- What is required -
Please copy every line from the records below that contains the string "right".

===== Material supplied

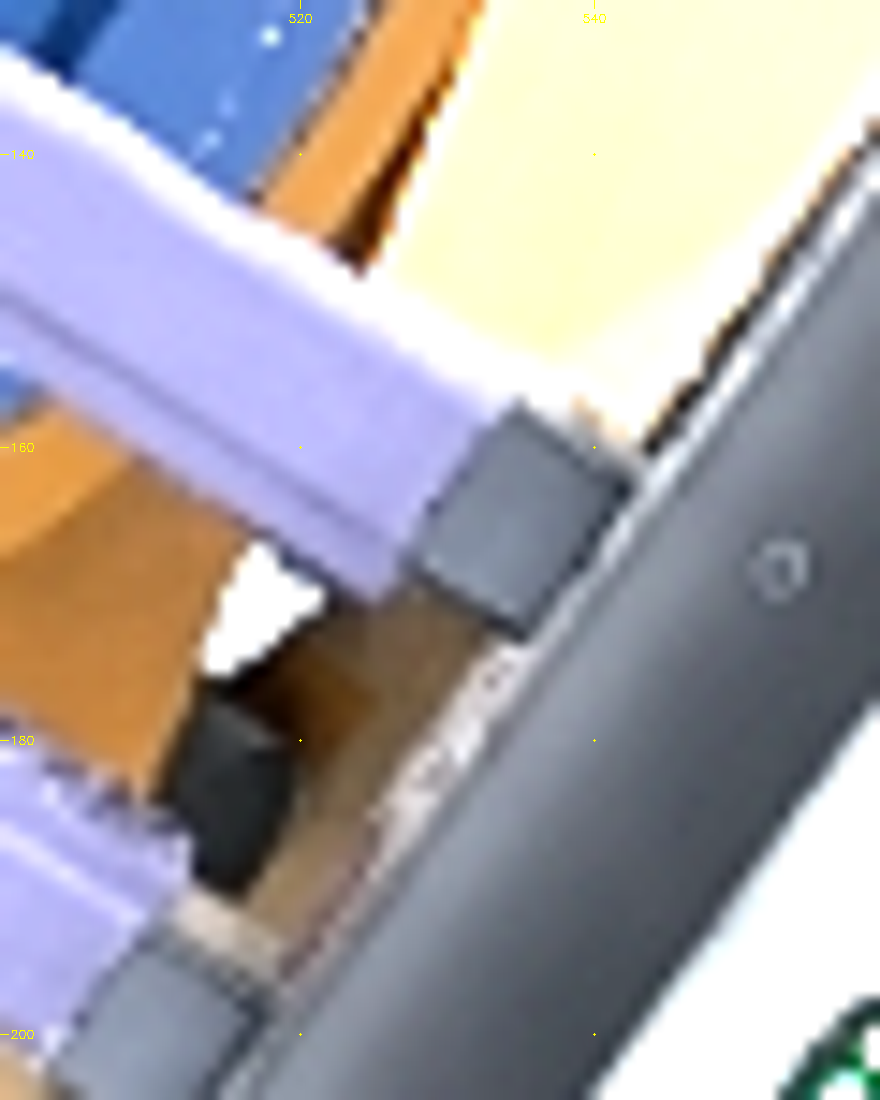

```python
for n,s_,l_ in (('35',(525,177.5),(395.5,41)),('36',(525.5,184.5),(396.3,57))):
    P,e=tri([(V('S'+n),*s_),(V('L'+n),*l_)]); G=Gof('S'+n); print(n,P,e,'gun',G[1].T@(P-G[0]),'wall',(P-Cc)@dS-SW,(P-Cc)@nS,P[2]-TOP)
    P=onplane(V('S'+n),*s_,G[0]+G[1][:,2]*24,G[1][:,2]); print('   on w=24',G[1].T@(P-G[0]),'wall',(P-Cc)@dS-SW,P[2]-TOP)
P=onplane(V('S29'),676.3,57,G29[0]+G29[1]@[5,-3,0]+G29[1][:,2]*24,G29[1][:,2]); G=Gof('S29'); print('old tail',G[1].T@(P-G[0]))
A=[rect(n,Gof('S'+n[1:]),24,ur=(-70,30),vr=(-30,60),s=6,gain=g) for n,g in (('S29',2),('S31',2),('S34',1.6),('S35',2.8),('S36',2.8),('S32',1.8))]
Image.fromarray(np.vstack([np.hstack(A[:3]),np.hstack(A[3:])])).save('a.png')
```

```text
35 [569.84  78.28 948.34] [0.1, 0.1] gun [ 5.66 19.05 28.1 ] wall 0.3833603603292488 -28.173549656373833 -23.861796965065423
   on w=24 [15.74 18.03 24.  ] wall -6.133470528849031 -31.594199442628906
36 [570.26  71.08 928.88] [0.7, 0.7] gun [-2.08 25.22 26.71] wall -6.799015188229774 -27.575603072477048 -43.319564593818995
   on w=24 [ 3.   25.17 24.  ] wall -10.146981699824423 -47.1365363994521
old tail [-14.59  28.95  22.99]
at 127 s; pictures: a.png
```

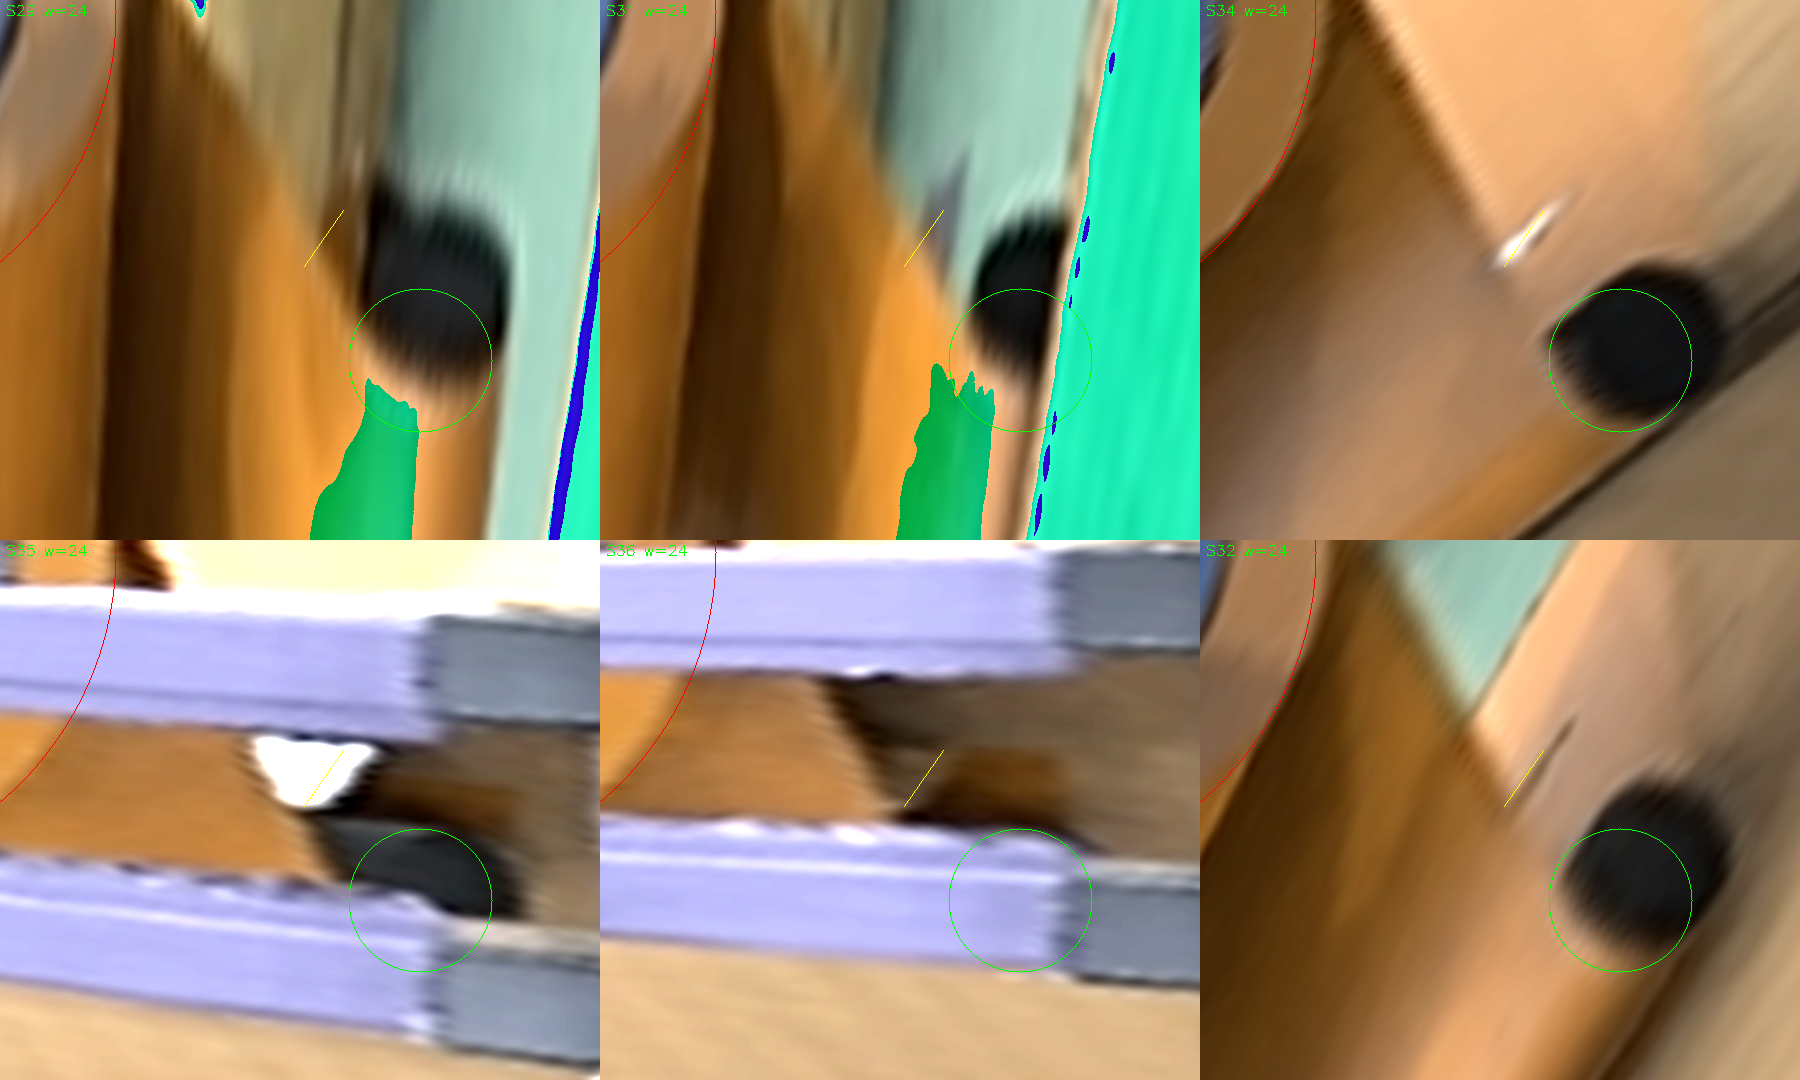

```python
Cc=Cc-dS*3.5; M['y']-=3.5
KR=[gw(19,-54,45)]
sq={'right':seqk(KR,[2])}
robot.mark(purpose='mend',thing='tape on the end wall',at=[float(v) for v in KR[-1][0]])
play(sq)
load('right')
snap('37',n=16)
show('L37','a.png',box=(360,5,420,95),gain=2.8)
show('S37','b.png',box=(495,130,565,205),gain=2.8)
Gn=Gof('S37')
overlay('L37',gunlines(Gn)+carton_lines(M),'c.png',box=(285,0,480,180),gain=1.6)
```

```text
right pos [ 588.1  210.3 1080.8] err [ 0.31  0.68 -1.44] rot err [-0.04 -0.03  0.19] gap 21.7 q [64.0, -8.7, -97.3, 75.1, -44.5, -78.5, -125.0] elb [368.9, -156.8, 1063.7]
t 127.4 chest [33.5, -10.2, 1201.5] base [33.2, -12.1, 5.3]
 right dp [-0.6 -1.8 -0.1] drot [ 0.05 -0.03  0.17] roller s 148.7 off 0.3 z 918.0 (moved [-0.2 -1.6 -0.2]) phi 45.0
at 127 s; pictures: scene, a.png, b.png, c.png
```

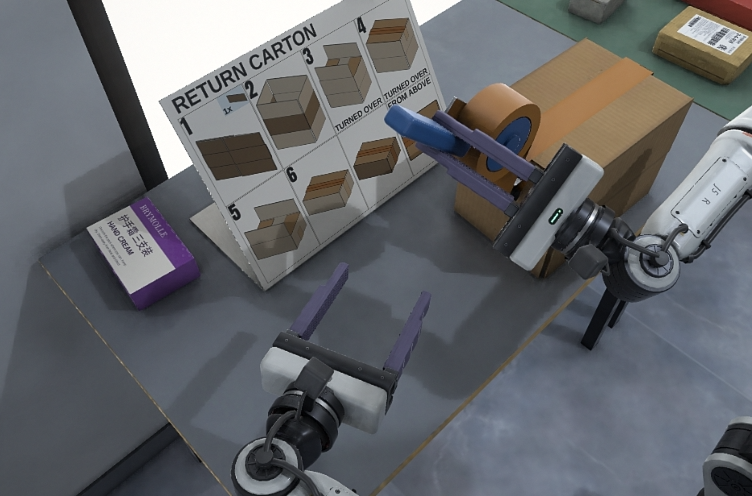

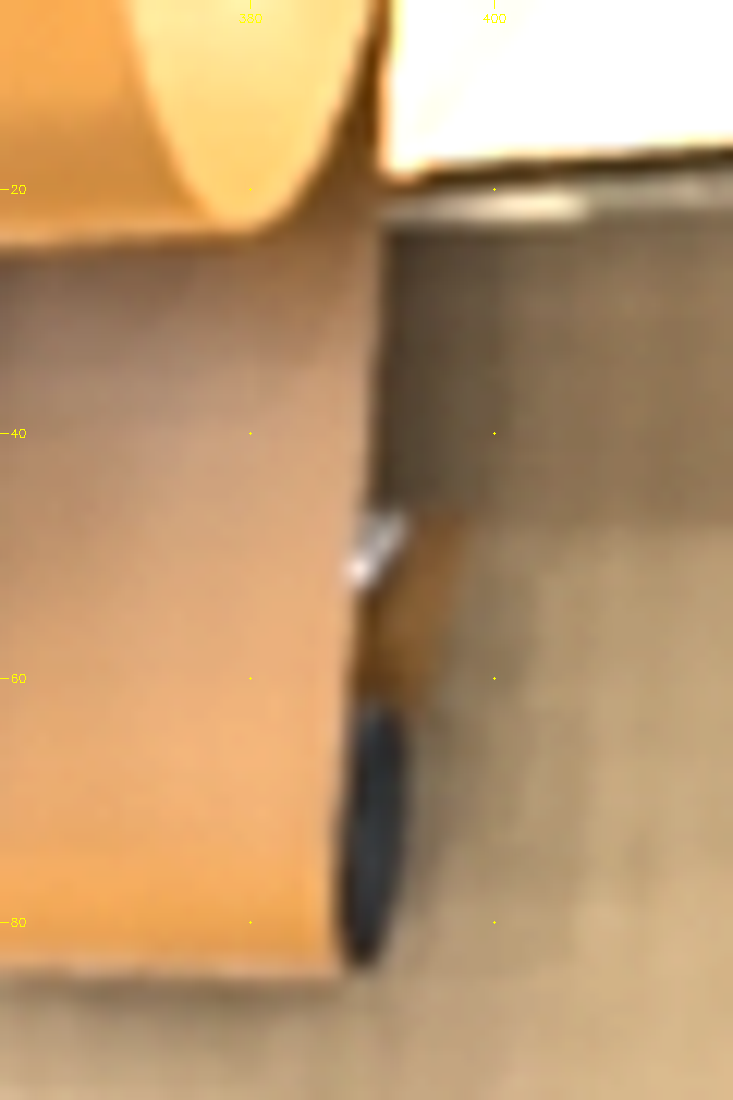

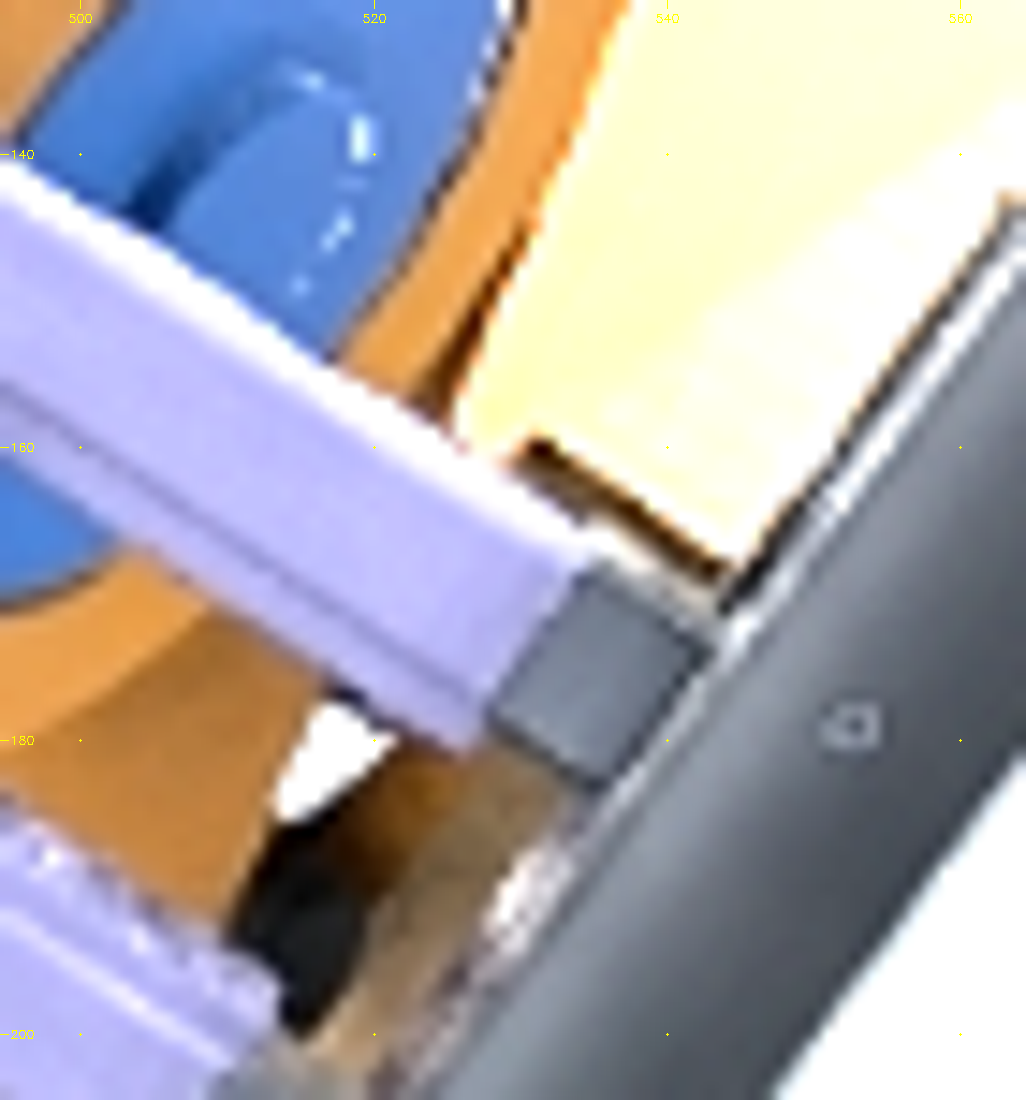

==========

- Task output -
sq={'right':seqk(KR,[2])}
load('right')
right pos [ 588.1  210.3 1080.8] err [ 0.31  0.68 -1.44] rot err [-0.04 -0.03  0.19] gap 21.7 q [64.0, -8.7, -97.3, 75.1, -44.5, -78.5, -125.0] elb [368.9, -156.8, 1063.7]
 right dp [-0.6 -1.8 -0.1] drot [ 0.05 -0.03  0.17] roller s 148.7 off 0.3 z 918.0 (moved [-0.2 -1.6 -0.2]) phi 45.0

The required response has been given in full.